Espantado com o Divino
“Quando
contemplo os teus céus, obra dos teus dedos, a lua e as estrelas que firmaste,
que é o homem para que dele te lembres? E o filho do homem, para que o
visites?” — Salmo 8:3-4
Há dias em que caminho como quem pisa em vidro — cada passo é um cuidado, cada respiração um susto. Não porque a vida esteja perigosa — de fato está —, mas porque percebo o quanto ela é preciosa. O simples ato de existir me escapa pelos dedos como água limpa. E me espanta.
O
divino não chega com clarins nem relâmpagos. Chega na xícara de café fumegante
que alguém me oferece sem pedir nada em troca. No sorriso que brota sem motivo,
no silêncio da madrugada que se enche de grilos — como se o universo respirasse
ao meu lado.
Talvez
por isso eu desconfie das explicações muito afiadas, das teologias que se
acomodam em manuais bem diagramados. O sagrado não cabe em tabelas. Deus não é
tese para ser defendida nem objeto de dissecação — é surpresa para ser vivida.
Já
tentei prendê-Lo com definições. Fui como menino que quer guardar o vento num
vidro. Descobri que quanto mais fecho a tampa, mais rápido o ar some. O divino
gosta de escapar pelas frestas, gosta de brincar de esconde-esconde no quintal
da nossa alma.
Fico
pensando se não perdemos algo quando tentamos domesticar Deus. Quando O
vestimos com trajes sisudos, como se fosse um professor que avalia e dá nota
para nossas preces. Talvez o Criador ria, escondido atrás das estrelas, desse
nosso esforço em transformá-Lo em burocrata celestial.
Prefiro
continuar espantado. Como criança que se cala diante do trovão. Como jardineiro
que não sabe explicar o segredo da semente, mas se emociona quando vê o broto
rasgar a terra. Espanto é oração sem palavras.

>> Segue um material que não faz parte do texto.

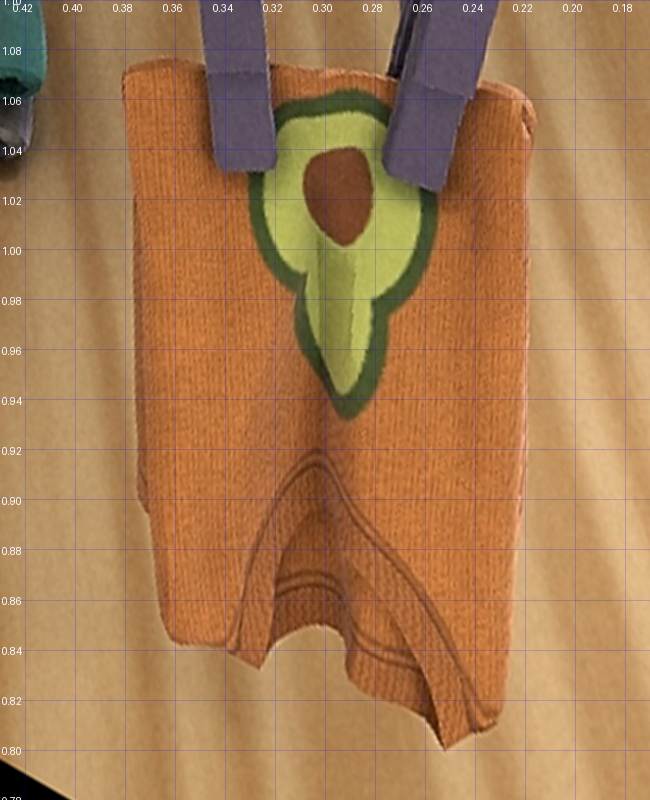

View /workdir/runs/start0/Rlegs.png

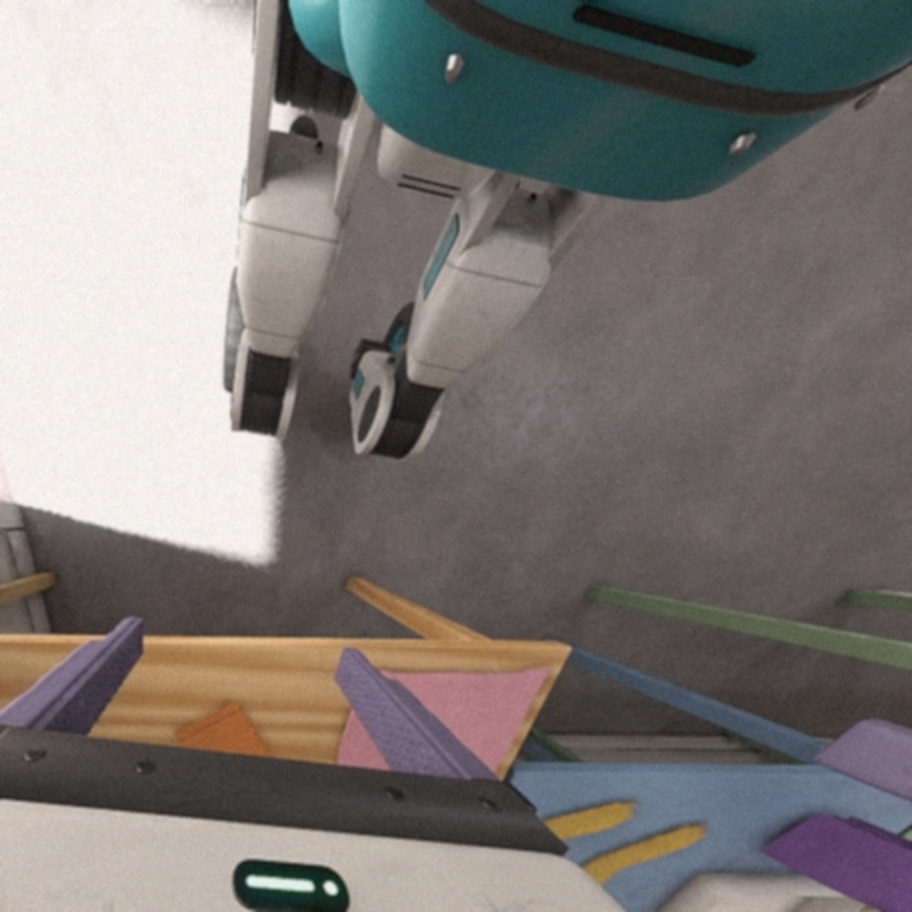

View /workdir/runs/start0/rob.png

Quem sabe seja coisa da idade —
já são 55 voltas em torno do sol —, mas percebo que o tempo não serve para
decifrar Deus, apenas para admirar ainda mais o Seu mistério, tornando a conexão
com o sagrado mais maravilhada, mais rendida e mais cheia de gratidão
Quero que minha fé nunca se torne
hábito. Que cada nascer do sol continue me desconcertando, como se fosse o
primeiro. Que eu nunca me acostume com o fato absurdo de que um Deus infinito
se importa com alguém tão pequeno.
Certamente
o verdadeiro milagre não seja ver o mar se abrir, mas sentir que o próprio céu
se inclina para ouvir quando sussurro por Sua presença baixinho.
Sim,
continuo espantado com o divino. E tomara que nunca passe.